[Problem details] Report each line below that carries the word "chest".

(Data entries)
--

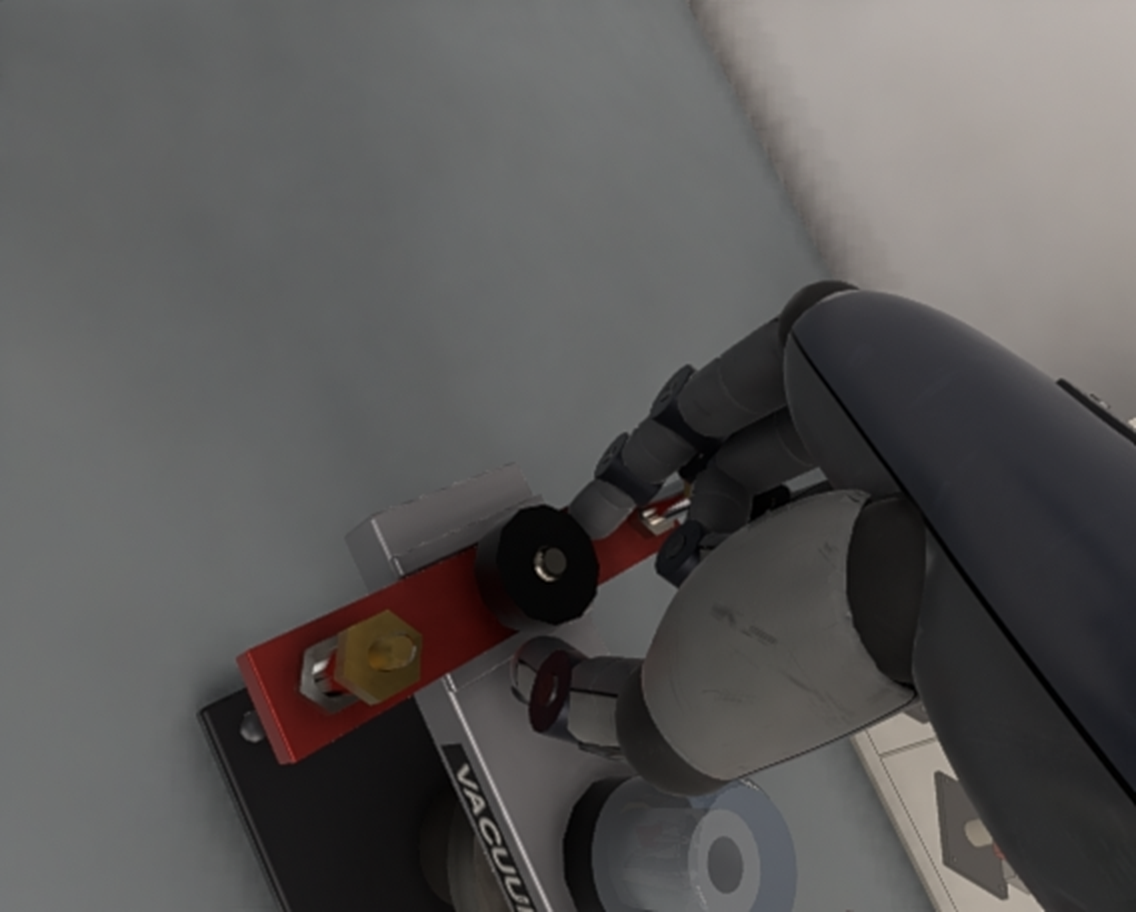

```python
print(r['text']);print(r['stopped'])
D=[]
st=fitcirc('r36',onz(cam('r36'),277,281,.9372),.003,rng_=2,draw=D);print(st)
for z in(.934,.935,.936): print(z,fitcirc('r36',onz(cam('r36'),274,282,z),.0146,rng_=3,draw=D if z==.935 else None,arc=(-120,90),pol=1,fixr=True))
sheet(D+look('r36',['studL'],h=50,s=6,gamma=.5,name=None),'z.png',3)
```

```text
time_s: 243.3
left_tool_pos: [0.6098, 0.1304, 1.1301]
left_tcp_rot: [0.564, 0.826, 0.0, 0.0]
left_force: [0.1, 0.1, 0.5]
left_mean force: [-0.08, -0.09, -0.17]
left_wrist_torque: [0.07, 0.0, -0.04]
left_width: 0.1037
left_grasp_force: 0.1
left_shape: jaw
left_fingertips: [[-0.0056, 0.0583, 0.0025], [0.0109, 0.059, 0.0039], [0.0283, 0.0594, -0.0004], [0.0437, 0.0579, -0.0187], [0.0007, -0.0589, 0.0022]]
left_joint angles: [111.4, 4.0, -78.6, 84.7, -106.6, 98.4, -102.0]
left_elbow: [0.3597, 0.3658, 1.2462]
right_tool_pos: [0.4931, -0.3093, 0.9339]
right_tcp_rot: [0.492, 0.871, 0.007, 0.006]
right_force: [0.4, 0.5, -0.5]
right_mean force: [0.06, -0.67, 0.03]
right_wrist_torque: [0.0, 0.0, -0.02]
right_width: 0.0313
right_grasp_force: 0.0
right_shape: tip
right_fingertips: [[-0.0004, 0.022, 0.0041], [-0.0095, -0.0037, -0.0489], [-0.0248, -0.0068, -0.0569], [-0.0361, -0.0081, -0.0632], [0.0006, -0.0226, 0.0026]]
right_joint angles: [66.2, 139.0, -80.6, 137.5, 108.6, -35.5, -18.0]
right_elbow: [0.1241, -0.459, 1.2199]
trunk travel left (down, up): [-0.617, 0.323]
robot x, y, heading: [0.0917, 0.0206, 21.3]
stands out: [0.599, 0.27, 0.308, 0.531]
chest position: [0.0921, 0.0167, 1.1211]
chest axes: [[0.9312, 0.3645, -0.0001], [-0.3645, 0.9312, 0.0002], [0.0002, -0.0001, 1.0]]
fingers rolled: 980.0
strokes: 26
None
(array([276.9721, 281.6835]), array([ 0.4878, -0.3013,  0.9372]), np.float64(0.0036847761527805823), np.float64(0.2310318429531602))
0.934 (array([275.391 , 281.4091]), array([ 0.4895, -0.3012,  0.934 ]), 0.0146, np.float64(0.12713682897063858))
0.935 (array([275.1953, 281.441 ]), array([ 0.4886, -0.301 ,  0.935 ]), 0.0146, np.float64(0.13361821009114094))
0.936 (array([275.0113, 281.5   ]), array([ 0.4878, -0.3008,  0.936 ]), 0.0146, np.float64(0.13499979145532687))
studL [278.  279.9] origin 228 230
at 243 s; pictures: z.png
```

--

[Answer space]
chest position: [0.0921, 0.0167, 1.1211]
chest axes: [[0.9312, 0.3645, -0.0001], [-0.3645, 0.9312, 0.0002], [0.0002, -0.0001, 1.0]]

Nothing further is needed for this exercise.